With the increasing globalisation of the workforce, taking a job overseas for an extended period is not uncommon these days. When it comes to your superannuation, there are some key issues for consideration before you leave. For those working in a position that will more than likely see international transfers for extended periods, they are best to steer clear of setting up a self-managed super fund (SMSF).
For those with an existing SMSF, the pitfalls of non-compliance with this area of the law can be significant and great care should be taken before departing Australia to ensure you have appropriately restructured your fund.
There are two key areas that you need to watch out for when handing in your residency.
First, assuming that you are not leaving Australia "temporarily", you need to remove yourself as trustee. The logical question that follows is how do you define temporarily? Some people will cite an absence of greater than two years as the general rule of thumb. However, it you declare that at the time of your departure that you are leaving Australia permanently but return within the two-year period, you will still fail the test.
One of the key things that auditors and the Australian Tax Office take into consideration when looking at the residency of your SMSF is where the central management and control of the SMSF is located while the trustee is overseas. Here, "central management and control" of the SMSF refers to high-level duties, decisions and activities of the fund.
As an example, they will look at the SMSF's investment strategy and in which country decisions about how the investment strategy is managed are made, and who arranges for the ongoing changes to be implemented. If these decisions or actions occur overseas, and the trustees have not departed Australia temporarily, you will have a problem.
A couple of solutions are available for SMSF trustees where there is uncertainty as to whether they will live overseas temporarily. The easiest option is to appoint alternative trustees to effectively step into your shoes. This can be achieved via an enduring power of attorney arrangement that you can arrange through a lawyer. Where there is a corporate trustee in place for your SMSF, extra care needs to be taken and it is advisable to review the constitution with respect to the removal and appointment of trustees.

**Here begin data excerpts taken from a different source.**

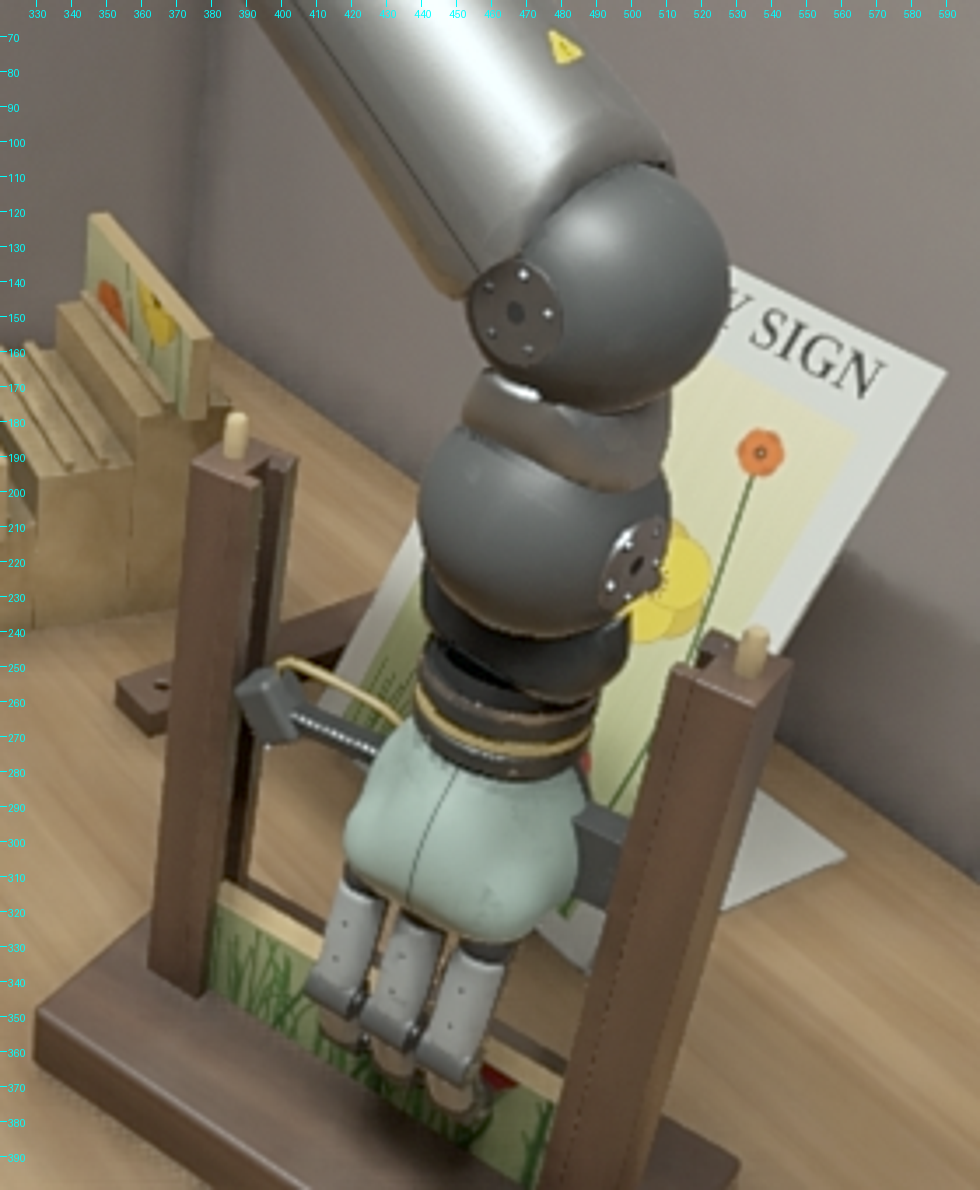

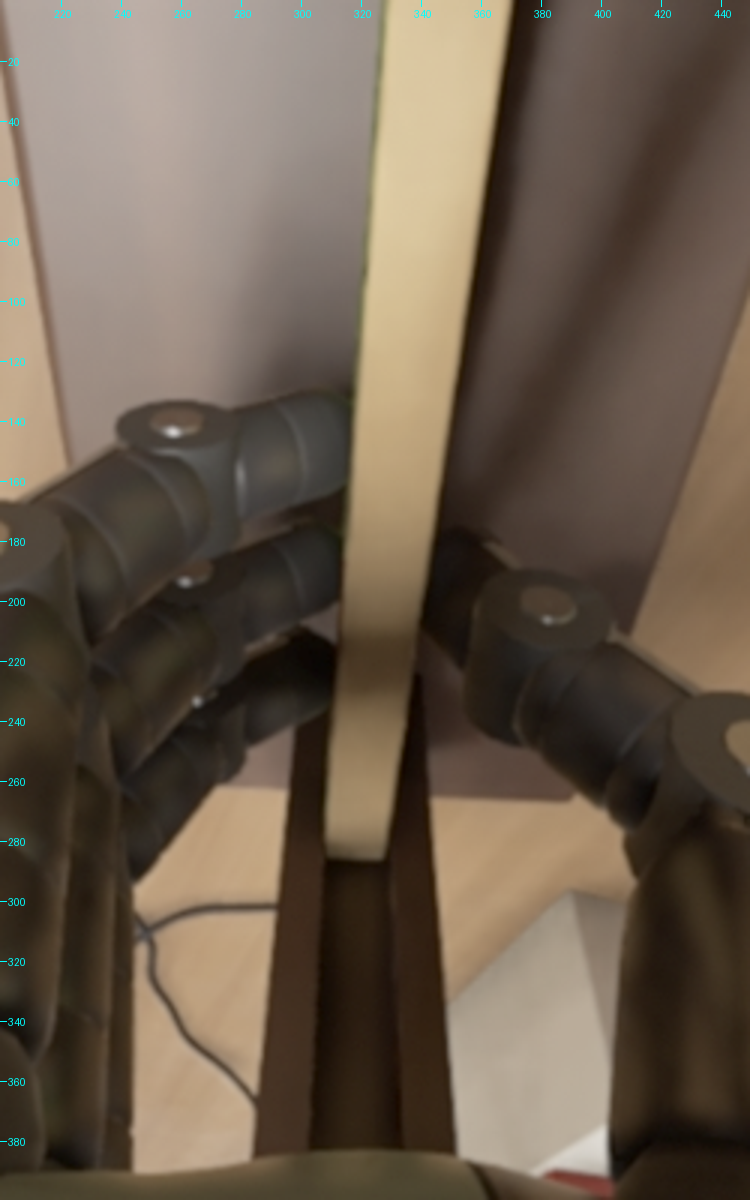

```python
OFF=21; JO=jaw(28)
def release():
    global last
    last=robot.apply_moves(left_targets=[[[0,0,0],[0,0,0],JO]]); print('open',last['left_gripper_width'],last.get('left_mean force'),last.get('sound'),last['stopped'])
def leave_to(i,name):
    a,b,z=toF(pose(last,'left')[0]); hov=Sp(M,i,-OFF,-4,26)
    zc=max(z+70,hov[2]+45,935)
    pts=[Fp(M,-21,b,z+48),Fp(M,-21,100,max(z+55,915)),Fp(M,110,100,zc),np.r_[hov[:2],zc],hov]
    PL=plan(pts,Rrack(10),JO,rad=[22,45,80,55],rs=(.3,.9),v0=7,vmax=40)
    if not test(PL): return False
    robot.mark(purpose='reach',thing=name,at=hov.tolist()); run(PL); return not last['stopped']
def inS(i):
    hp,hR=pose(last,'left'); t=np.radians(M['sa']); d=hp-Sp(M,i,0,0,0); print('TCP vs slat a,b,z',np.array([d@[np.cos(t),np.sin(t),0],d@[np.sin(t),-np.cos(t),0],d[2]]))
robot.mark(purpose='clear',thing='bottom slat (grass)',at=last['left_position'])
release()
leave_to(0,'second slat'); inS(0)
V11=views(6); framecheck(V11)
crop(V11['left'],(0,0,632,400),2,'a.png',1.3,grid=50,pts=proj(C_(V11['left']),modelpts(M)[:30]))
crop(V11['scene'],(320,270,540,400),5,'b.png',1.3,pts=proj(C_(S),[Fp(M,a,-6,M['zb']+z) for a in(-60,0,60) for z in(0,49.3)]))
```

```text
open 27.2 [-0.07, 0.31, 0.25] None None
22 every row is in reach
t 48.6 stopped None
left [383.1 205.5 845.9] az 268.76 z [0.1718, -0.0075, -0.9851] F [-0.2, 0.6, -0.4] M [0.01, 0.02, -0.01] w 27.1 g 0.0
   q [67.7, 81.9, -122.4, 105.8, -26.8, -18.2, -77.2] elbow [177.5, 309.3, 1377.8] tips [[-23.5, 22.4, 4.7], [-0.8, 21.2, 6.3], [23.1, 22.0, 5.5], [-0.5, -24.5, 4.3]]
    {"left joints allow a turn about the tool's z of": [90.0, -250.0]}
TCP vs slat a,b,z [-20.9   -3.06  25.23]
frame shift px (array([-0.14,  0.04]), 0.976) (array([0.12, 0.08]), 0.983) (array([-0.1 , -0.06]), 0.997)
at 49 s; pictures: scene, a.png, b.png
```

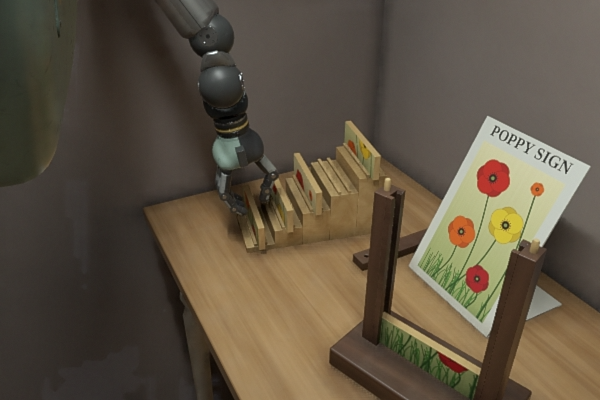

The more extreme option is to look to convert your SMSF to a so-called small APRA fund and appoint a professional trustee company to take over as trustee. This is obviously more costly and you need to follow the trustee company's requirements in terms of the operation of your fund. If your SMSF has direct property or unlisted investments you will be unlikely to find a professional trustee to take over your SMSF.
The other important area to be aware of when running a SMSF as a non-resident is the inability to make any further contributions unless your fund retains resident members, who effectively control the fund. In the majority of cases this will not be applicable, so best to assume that when you depart permanently, no further contributions, including rollovers, can be received by your SMSF.
Inevitably the restructure of your SMSF will not be a top priority when you sign your next overseas work contract. However, for those with an existing SMSF, the consequences of getting this wrong could result in a large chunk of your retirement savings disappear in penalties.